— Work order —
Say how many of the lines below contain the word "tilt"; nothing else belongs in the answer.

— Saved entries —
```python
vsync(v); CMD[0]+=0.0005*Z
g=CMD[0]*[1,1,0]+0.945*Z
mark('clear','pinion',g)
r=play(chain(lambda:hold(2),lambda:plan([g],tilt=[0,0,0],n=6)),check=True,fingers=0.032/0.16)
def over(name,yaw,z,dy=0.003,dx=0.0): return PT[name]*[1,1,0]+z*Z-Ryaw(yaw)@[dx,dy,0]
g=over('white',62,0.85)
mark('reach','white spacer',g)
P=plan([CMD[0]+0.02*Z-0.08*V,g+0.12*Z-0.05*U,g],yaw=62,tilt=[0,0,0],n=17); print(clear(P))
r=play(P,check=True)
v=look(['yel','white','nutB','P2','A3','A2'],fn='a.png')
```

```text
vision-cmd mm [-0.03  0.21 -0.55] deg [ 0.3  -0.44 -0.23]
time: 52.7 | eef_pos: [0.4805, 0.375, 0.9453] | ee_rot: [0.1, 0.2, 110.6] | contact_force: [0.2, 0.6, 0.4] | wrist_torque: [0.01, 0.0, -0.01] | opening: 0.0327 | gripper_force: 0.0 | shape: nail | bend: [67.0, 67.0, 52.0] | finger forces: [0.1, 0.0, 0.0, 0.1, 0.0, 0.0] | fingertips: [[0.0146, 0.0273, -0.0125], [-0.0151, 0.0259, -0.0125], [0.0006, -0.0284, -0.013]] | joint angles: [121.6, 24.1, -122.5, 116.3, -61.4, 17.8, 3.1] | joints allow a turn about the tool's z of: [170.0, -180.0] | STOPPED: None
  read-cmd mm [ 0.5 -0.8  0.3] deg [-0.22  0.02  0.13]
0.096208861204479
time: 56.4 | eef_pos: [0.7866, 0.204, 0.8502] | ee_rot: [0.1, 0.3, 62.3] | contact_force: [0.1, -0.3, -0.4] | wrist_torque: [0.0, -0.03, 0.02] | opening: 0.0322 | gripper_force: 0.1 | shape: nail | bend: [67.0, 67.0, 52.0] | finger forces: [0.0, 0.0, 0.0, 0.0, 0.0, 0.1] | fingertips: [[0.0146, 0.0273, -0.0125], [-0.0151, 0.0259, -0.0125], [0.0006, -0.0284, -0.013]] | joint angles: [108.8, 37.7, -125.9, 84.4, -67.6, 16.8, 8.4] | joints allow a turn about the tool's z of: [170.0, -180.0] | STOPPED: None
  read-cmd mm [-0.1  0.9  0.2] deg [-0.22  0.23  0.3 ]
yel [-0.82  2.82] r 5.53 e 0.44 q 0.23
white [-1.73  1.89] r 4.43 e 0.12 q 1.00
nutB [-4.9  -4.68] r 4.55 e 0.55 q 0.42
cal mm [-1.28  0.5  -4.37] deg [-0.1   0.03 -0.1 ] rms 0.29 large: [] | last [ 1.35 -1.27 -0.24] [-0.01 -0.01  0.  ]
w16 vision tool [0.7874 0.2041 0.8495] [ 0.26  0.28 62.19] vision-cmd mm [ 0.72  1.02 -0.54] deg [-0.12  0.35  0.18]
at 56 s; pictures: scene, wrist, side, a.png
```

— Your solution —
2